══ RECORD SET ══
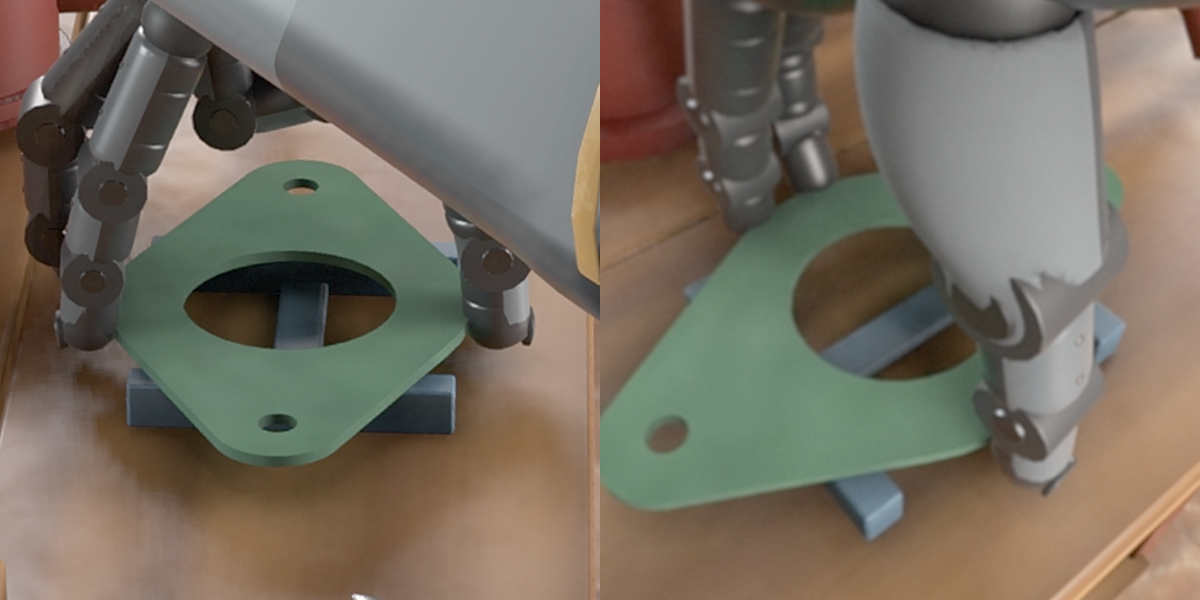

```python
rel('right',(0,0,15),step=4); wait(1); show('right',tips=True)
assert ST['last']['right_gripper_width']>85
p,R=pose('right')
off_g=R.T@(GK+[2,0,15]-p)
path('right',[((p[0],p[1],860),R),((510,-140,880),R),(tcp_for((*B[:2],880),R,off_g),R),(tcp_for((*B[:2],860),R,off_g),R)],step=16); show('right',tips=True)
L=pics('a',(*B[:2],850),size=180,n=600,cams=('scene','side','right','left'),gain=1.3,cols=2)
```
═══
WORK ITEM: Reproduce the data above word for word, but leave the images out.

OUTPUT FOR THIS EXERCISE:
```python
rel('right',(0,0,15),step=4); wait(1); show('right',tips=True)
assert ST['last']['right_gripper_width']>85
p,R=pose('right')
off_g=R.T@(GK+[2,0,15]-p)
path('right',[((p[0],p[1],860),R),((510,-140,880),R),(tcp_for((*B[:2],880),R,off_g),R),(tcp_for((*B[:2],860),R,off_g),R)],step=16); show('right',tips=True)
L=pics('a',(*B[:2],850),size=180,n=600,cams=('scene','side','right','left'),gain=1.3,cols=2)
```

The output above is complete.